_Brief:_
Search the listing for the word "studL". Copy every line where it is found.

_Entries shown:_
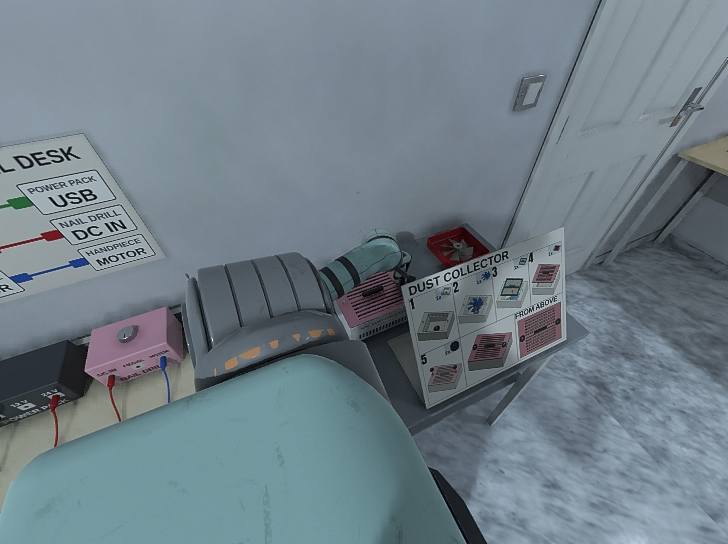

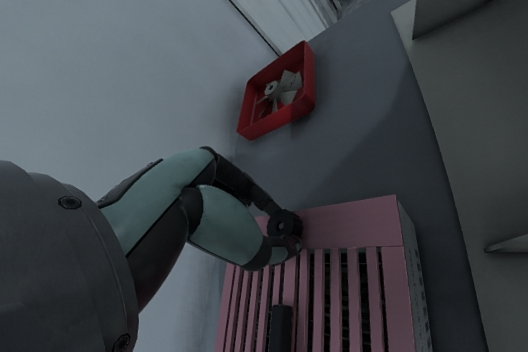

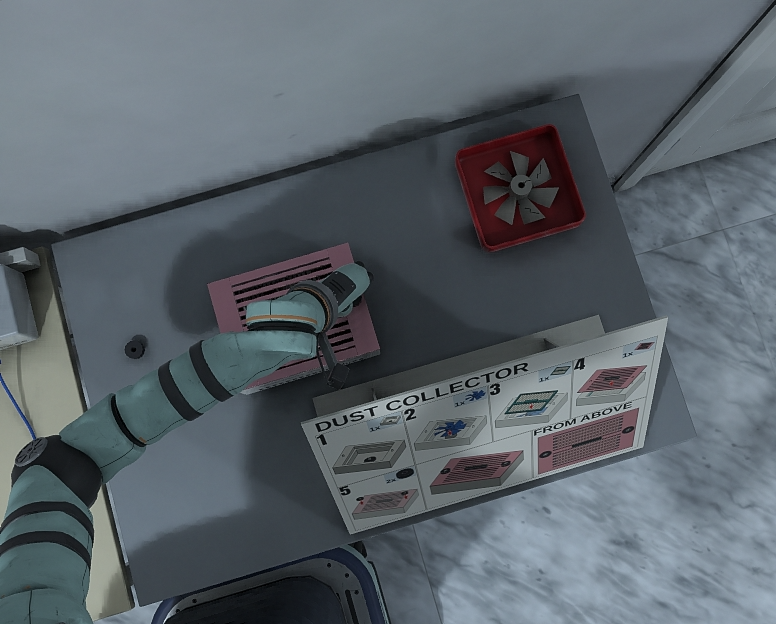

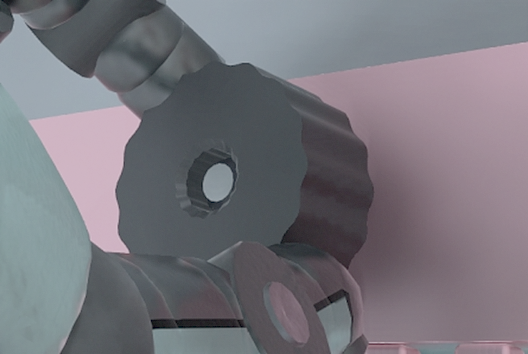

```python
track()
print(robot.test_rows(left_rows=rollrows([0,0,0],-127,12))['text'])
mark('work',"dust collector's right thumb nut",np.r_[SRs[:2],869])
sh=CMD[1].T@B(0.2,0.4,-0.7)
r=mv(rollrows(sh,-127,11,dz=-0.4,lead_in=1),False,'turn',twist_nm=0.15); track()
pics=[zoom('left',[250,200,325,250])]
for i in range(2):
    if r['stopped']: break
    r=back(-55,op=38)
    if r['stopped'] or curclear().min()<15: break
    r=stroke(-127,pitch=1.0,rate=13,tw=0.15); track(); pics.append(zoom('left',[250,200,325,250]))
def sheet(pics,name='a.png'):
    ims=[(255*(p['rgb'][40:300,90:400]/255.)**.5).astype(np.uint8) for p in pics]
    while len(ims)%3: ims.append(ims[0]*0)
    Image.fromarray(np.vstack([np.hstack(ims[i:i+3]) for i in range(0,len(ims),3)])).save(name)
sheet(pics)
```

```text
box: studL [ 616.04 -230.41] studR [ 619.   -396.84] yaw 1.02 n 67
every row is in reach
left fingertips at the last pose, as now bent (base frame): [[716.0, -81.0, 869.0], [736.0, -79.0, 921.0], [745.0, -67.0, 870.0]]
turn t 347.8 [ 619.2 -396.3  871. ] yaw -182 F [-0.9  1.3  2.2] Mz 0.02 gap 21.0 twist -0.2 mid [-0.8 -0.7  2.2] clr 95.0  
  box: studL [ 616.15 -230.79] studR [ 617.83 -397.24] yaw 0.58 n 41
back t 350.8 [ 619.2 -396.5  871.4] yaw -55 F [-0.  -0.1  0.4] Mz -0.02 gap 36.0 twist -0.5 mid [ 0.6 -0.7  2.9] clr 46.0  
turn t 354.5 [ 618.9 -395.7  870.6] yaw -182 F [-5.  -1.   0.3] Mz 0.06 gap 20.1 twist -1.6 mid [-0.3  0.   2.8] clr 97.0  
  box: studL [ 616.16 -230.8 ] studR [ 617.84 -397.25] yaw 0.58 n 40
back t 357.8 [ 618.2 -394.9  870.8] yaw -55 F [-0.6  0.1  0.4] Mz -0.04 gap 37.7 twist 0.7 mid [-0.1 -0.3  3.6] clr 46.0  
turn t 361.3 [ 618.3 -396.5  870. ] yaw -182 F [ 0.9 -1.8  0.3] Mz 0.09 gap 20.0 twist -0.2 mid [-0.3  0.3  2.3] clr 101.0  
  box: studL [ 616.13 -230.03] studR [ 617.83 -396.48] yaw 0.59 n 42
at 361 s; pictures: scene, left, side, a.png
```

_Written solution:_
box: studL [ 616.04 -230.41] studR [ 619.   -396.84] yaw 1.02 n 67
  box: studL [ 616.15 -230.79] studR [ 617.83 -397.24] yaw 0.58 n 41
  box: studL [ 616.16 -230.8 ] studR [ 617.84 -397.25] yaw 0.58 n 40
  box: studL [ 616.13 -230.03] studR [ 617.83 -396.48] yaw 0.59 n 42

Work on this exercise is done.